Louise Harel semble y prendre goût et les citoyens viennent toujours en plus grand nombre lorsque la cheffe de l’opposition au conseil municipal est de passage dans Verdun.
Dimanche dernier, Louise Harel a attiré, malgré un temps superbe favorable aux activités extérieures, plus de 50 personnes à un petit déjeuner-rencontre au Centre culturel de Verdun. La politicienne d’expérience a ainsi renoué plus modestement avec une tradition montréalaise, celle des brunchs du dimanche matin du maire Jean Drapeau dans les sous-sols d’église. On doutait de l’efficacité de ces tournées dominicales, pourtant le Parti Civique du maire Drapeau raflait tous les sièges, ou presque, aux élections générales.

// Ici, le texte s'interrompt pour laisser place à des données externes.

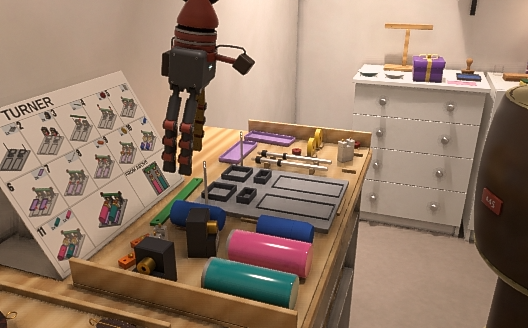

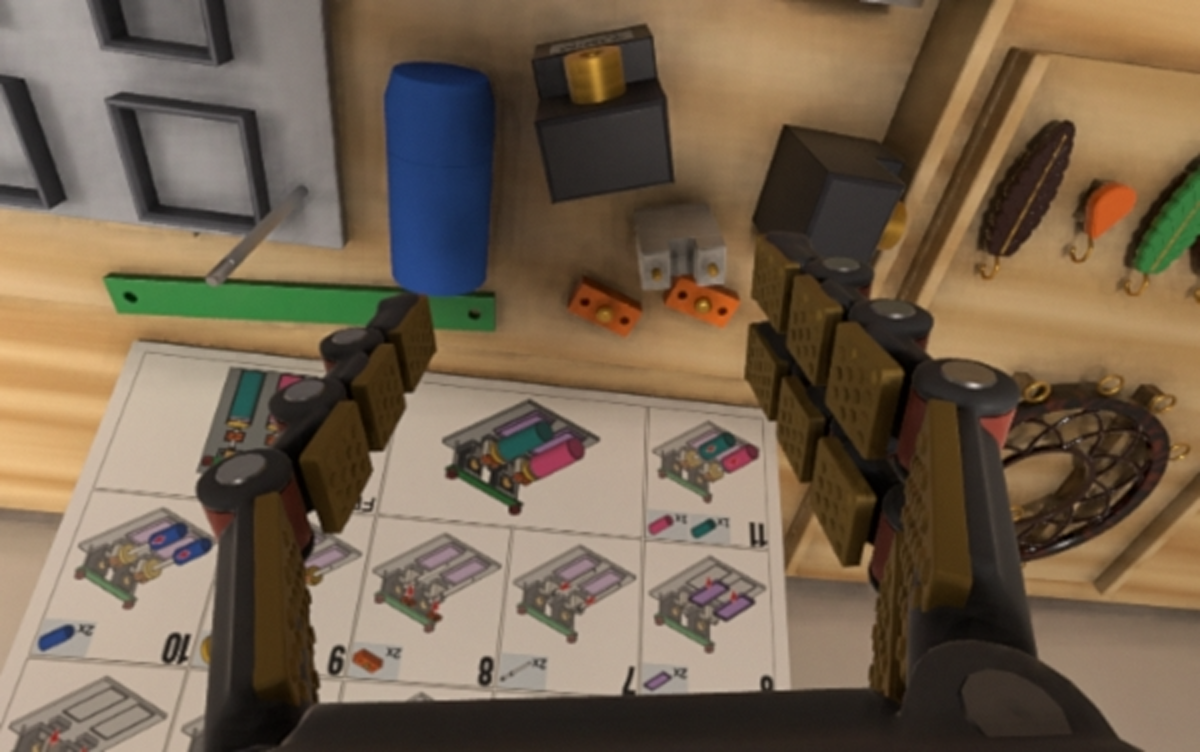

Pour Vision Montréal, et surtout pour son chef Louise Harel, ces rencontres permettent au public de poser des questions et d’obtenir des réponses.

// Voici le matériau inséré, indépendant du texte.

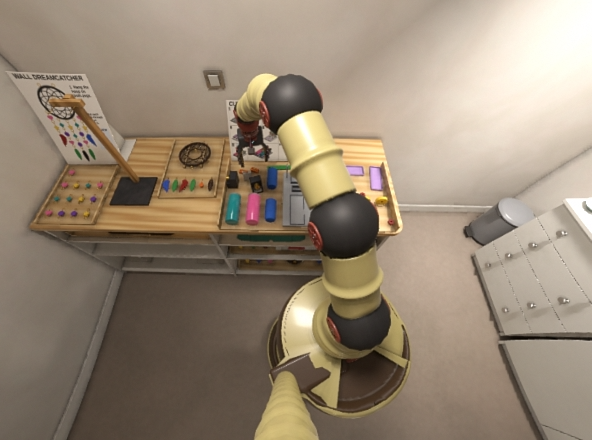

Par exemple à la question: comment récupérer l’argent volé par différentes entreprises de construction et de génie-conseil, Louise Harel a répondu qu’il faut trouver un moyen pour dédommager les citoyens de la collusion qui a sévi au cours des dernières années, sans pour autant détruire notre expertise. Madame Harel pense aux expériences semblables vécues en Suisse et à Amsterdam. Michel Nadeau de l’Institut sur la gouvernance sera consulté.
Par où doit-on commencer le ménage, d’ajouter un citoyen: «Nous réclamons depuis des années un commissaire à l’éthique avec des pouvoirs d’enquête», affirme Louise Harel en insistant sur l’imputabilité accrue des fonctionnaires et des élus. L’octroi de contrats à la ville et dans les arrondissements sera scruté à la loupe, dit-elle.
À propos du règlement P-6 qui permet des arrestations de masse lorsqu’une manifestation est illégale parce qu’il n’y a pas eu de dévoilement d’itinéraire et qui autorise l’imposition d’amendes salées aux contrevenants, Louise Harel estime que ces arrestations ne sont pas la solution. La cheffe de Vision Montréal préconise plutôt la formation d’un comité de travail afin de réfléchir sur le meilleur moyen de concilier le droit de manifester et la sécurité publique.
Abordant le dossier de la densification, un sujet controversé dans l’esprit de nombreux Verdunois, Louise Harel a d’abord insisté sur l’importance de créer des milieux de vie de qualité pour les familles. «La densification doit donc être un moyen et non une fin en soi», selon la cheffe de l’opposition, qui insiste sur l’accessibilité aux transports en commun, l’accroissement des logements familiaux et le verdissement des quartiers.